The Human Heart is an Idol Factory

 

5/9/2019

 

“But our fathers refused to obey him. Instead, they rejected him and, in their hearts, turned back to Egypt. They told Aaron, ‘Make us gods who will go before us. As for this fellow Moses who led us out of Egypt—we don’t know what has happened to him!’ That was the time they made an idol in the form of a calf. They brought sacrifices to it and held a celebration in honor of what their hands had made. But God turned away and gave them over to the worship of the heavenly bodies. This agrees with what is written in the book of the prophets:

            “Did you bring me sacrifices and offerings forty years in the desert,
O house of Israel? You have lifted up the shrine of Molech and the star
of your god Rephan, the idols you made to worship. Therefore, I will send you into exile beyond Babylon.”‘”

– Acts 7: 39-43

 

The first two of the Ten Commandments deal with idolatry. Moses wrote in Exodus 20:1-5, “And God spoke all these words: ‘I am the Lord your God, who brought you out of Egypt, out of the land of slavery. You shall have no other gods before me. You shall not make for yourself an idol in the form of anything… You shall not bow down to them or worship them; for I, the Lord your God, am a jealous God…'” Most of us, when we consider idolatry, conjure up images of people bowing down to statues or golden calves or something similar. This is exactly what the Israelites were guilty of when they made the image of the golden calf.
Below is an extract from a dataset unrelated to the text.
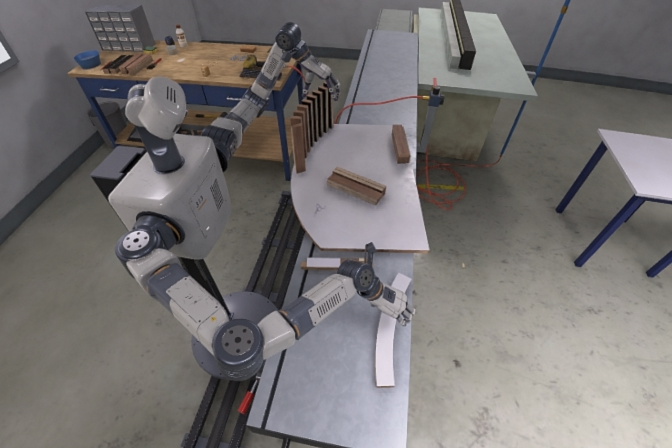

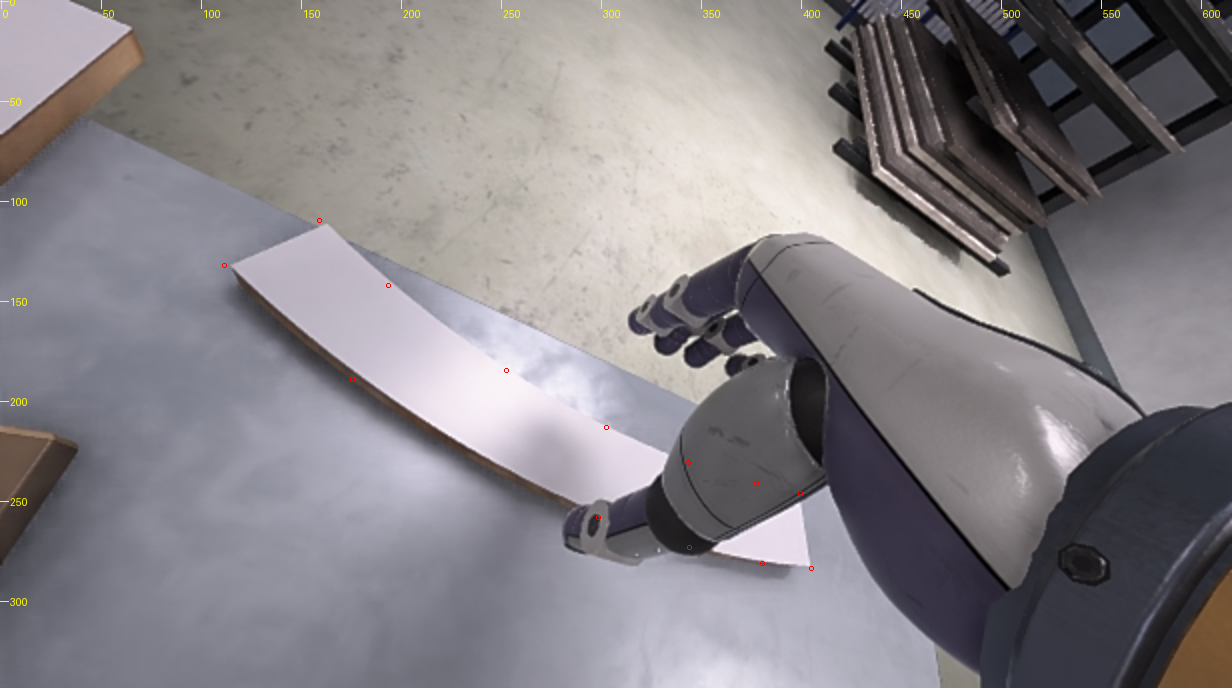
What exactly is idolatry? The definition of idolatry, according to Webster, is “the worship of idols or excessive devotion to, or reverence for some person or thing.” S. Michael Houdmann, CEO of Got Questions Ministries, writes:

Idolatry extends beyond the worship of idols and images and false gods. Our modern idols are many and varied. Even for those who do not bow physically before a statue, idolatry is a matter of the heart—pride, self-centeredness, greed, gluttony, a love for possessions and ultimately rebellion against God. Is it any wonder that God hates it? (i)
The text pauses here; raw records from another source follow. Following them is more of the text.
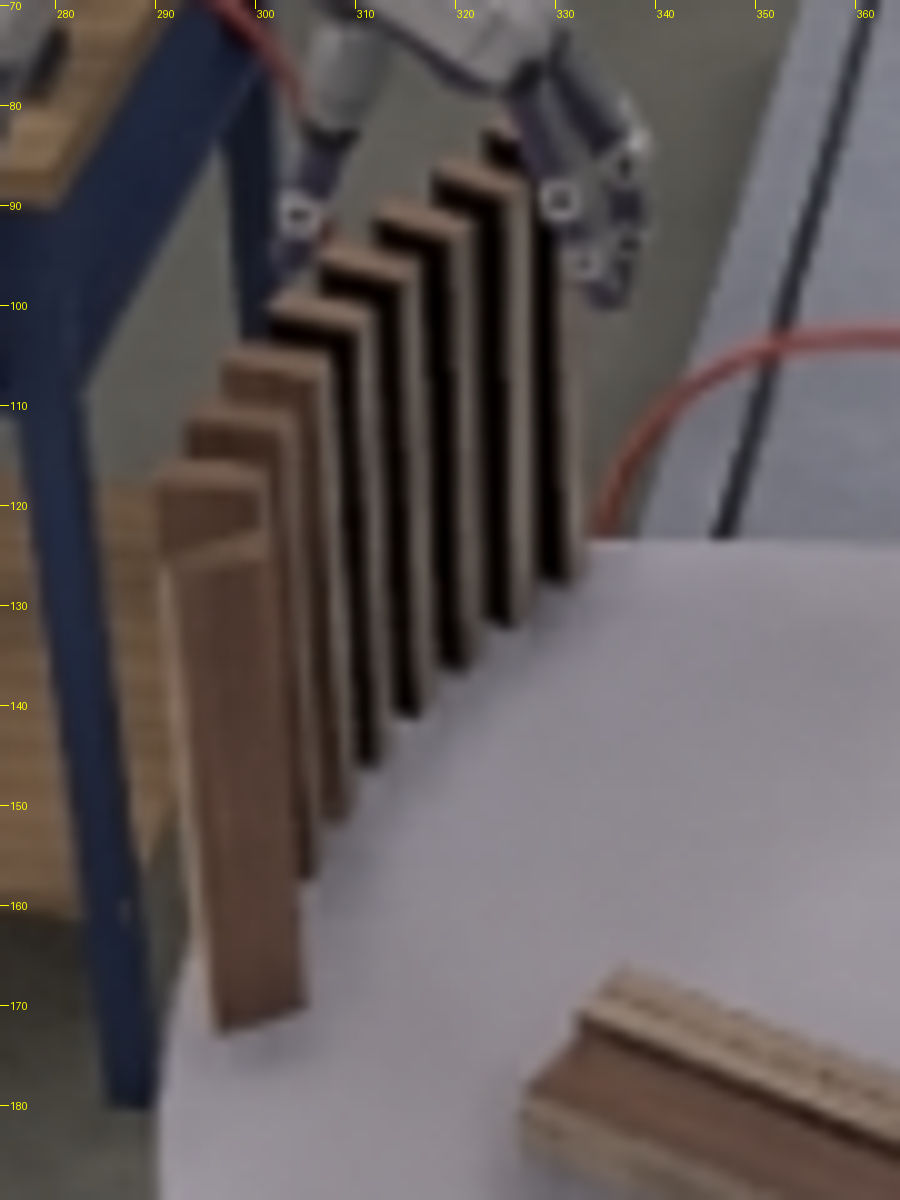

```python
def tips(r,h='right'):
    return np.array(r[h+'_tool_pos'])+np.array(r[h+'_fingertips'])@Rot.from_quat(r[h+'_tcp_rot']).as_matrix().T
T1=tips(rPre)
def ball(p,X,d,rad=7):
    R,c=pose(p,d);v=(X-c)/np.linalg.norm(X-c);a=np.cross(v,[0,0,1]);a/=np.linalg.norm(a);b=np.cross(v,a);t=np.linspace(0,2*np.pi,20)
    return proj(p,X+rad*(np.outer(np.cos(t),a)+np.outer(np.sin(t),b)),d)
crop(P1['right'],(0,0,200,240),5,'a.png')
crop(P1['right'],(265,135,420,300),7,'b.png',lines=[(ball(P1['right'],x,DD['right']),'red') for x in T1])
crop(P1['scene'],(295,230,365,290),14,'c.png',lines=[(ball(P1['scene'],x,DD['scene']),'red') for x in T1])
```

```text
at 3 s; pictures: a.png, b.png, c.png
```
John Calvin once said, “Man’s nature, so to speak, is a perpetual factory of idols.” What idols are you worshipping? Money? Success? Popularity? Beauty? Pornography? Health? Education? Do you see how easy it is to fall into the trap of idolatry? Anything that we raise above God is our idol. The idea or thought that your mind constantly goes to when you have free time to think is what you tend to worship. Does your mind turn to God or to that object you love to think about? Examine yourself. Be honest. Confess this sin to God.

Rosaria Champagne Butterfield said something similar to Calvin: “One very difficult aspect of sin is that my sin never feels like sin to me. My sin feels like life to me, plain and simple. My heart is an idol factory, and my mind is an excuse-making factory.”

In reading Charles Spurgeon this morning, I was convicted by his words:

We pity the poor heathen who adore a god of stone, and yet worship a god of gold. Where is the vast superiority between a god of flesh and one of wood? The principle, the sin, the folly is the same in either case, only in ours the crime is more aggravated because we have more light, and sin in the face of it. The heathen bows to a false deity, but the true God he has never known; we commit two evils, inasmuch as we forsake the living God and turn unto idols. May the Lord purge us all from this grievous iniquity. (ii)

Spurgeon’s words greatly convict me. I have been given much light. I know what the Scripture says, and yet, I’m so prone to wander. Prone to leave the God I love!

Your brother in Christ,
Russ

(i) https://www.gotquestions.org/idolatry-definition.html
(ii) Charles Spurgeon, Morning and Evening Daily Readings by C.H. Spurgeon (Ross-shire, Scotland: Christian Heritage Publications, 2012), 266.